By DAVID MOODY (Thomas Dunne Books; 2010)
About this zombie thriller, an early effort by HATER’S talented David Moody, I’ve got good news and bad news. The good news is that it fully evinces the strong, unpretentious prose of Moody’s more recent efforts, and also their headlong narrative drive. The bad news is that unlike HATER and its sequel DOG BLOOD, AUTUMN never really succeeds in distinguishing itself from the countless other media that share its frankly hackneyed concept.
The setting is England in the wake of a contagion that kills 99 percent of the population. Moody wastes no time getting to the action, with maintenance man Carl, computer worker Michael and teacher Emma joining up with a small band of survivors at a community center. Before any of them can get a handle on what’s happening or what course of action they should take, the dead begin rising—and anyone even slightly familiar with zombie lore knows that the undead are after just one thing: human flesh!
Growing increasingly restless in their community center confinement, our heroes decide to head for less populated areas. Not that this improves matters very much, because as you might guess the tensions between our three sympathetic but all-too-human protagonists are as combustible in their way as the zombie problem.

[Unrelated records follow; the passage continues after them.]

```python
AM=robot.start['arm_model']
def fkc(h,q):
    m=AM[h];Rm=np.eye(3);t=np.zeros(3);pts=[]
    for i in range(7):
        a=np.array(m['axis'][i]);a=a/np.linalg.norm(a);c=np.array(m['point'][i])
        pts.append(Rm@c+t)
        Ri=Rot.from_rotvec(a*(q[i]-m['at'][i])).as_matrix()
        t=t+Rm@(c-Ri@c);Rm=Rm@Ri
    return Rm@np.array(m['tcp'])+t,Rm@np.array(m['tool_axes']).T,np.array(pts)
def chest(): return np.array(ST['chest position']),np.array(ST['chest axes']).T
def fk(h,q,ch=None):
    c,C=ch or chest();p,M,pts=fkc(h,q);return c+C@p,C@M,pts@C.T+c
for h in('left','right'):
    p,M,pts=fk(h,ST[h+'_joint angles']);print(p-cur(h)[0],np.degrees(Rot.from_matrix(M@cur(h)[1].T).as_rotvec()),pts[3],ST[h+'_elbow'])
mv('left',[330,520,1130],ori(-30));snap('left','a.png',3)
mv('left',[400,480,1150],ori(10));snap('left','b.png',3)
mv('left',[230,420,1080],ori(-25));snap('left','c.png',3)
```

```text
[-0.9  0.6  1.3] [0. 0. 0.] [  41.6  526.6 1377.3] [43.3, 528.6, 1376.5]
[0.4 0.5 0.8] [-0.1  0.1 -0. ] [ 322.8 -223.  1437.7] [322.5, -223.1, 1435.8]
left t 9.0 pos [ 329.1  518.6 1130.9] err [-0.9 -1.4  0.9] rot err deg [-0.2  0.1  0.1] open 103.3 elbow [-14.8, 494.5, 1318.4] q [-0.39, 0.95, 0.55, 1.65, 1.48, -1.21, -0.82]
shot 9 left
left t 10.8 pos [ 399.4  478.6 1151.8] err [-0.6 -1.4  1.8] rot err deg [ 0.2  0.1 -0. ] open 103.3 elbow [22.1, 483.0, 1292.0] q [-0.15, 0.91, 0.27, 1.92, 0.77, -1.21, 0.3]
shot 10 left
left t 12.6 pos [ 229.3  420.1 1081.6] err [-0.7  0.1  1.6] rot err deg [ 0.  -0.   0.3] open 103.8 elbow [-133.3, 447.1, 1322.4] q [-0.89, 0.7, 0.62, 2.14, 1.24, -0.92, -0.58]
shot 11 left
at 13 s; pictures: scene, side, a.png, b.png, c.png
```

To his credit, Moody doesn’t waste a lot of time on the expected love triangle (the protagonists’ main concern is survival, which leaves little time for romance). That’s not to say, unfortunately, that the proceedings are in any way difficult to predict. In fact, I found an episode toward the end of the book, set in the home of a survivor who babbles about taking care of his mother, very difficult not to foresee beat by beat.
In Moody’s defense, this novel was initially published (on the internet) several years ago, when the zombie apocalypse tale probably didn’t seem as tired as it does now. That, however, doesn’t change the fact that AUTUMN is essentially SHAUN OF THE DEAD without the comedy—or the imagination.